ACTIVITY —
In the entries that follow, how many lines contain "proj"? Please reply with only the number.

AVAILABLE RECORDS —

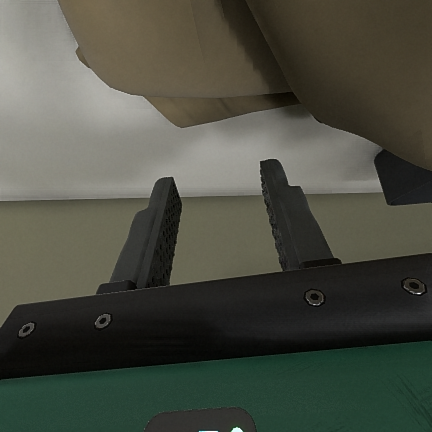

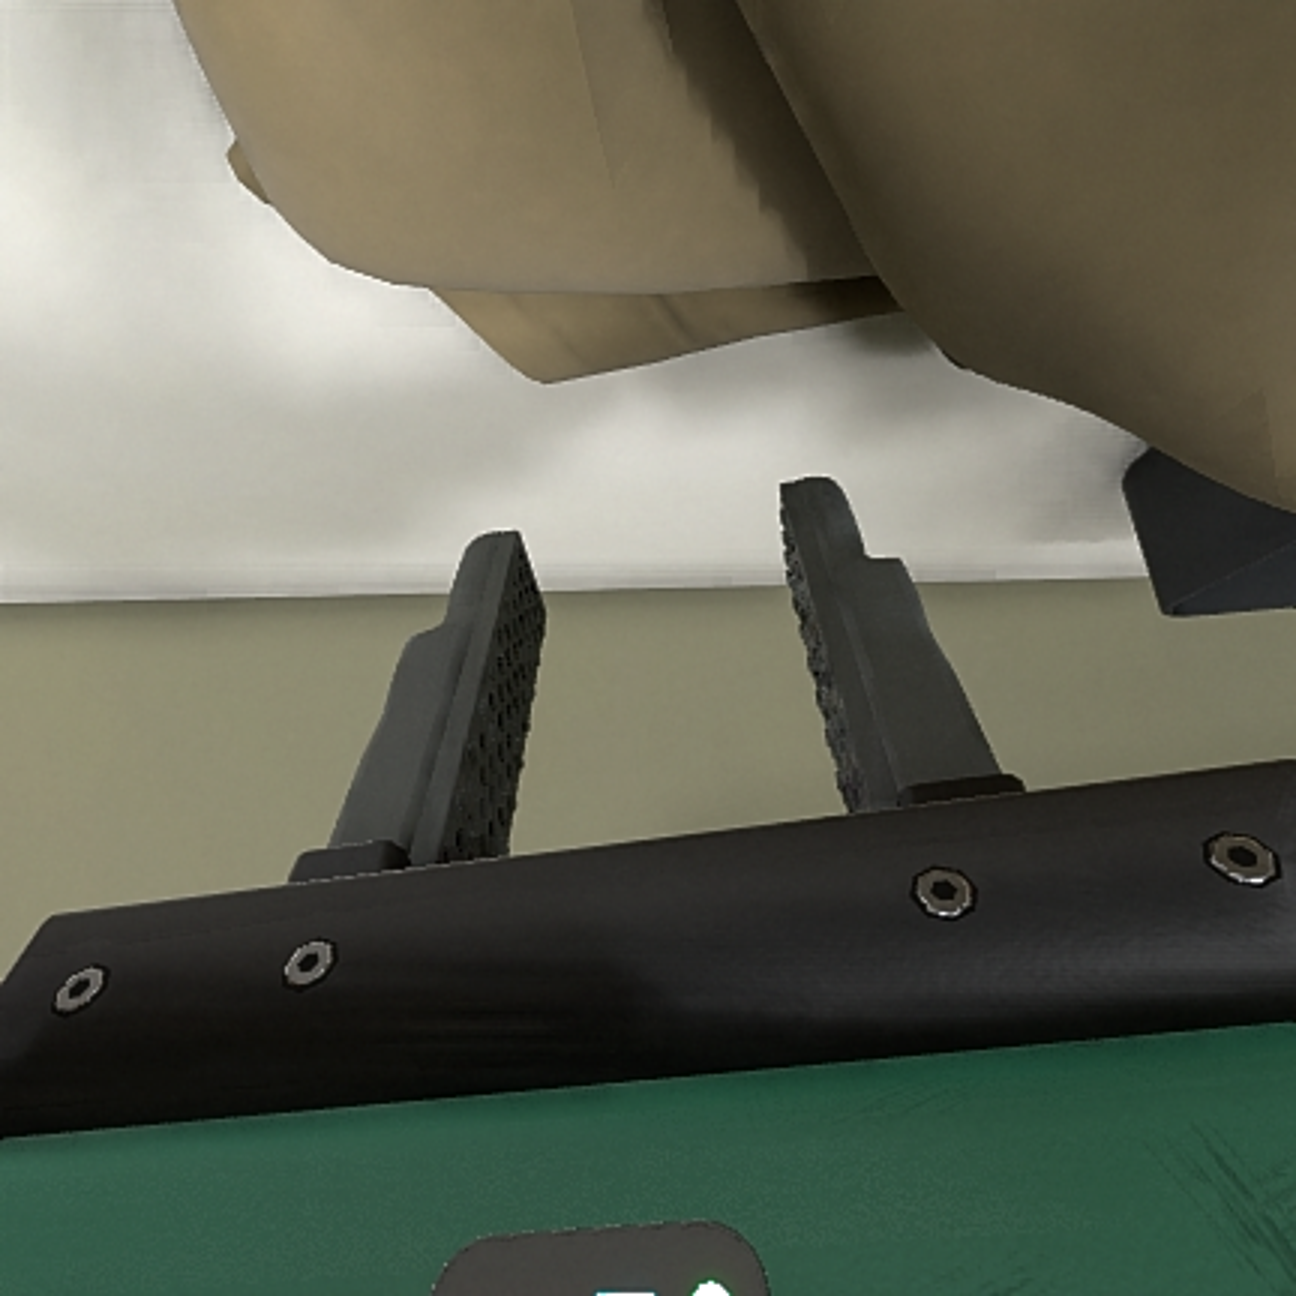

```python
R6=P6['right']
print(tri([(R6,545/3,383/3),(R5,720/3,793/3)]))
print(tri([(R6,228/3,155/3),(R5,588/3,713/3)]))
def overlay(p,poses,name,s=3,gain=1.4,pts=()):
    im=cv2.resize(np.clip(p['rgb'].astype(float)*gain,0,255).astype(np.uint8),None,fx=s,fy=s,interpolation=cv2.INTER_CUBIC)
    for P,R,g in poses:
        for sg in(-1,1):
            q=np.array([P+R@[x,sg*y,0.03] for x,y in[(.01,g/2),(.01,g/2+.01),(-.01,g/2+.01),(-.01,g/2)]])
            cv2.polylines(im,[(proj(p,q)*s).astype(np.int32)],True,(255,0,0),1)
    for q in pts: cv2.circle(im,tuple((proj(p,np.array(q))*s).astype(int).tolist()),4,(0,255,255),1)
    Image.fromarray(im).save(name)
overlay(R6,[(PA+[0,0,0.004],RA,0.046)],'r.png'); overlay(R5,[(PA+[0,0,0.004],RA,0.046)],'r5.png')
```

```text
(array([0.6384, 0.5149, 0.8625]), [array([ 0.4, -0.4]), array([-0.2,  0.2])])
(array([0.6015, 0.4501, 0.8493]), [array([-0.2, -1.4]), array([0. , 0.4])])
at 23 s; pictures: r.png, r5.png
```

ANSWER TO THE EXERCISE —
2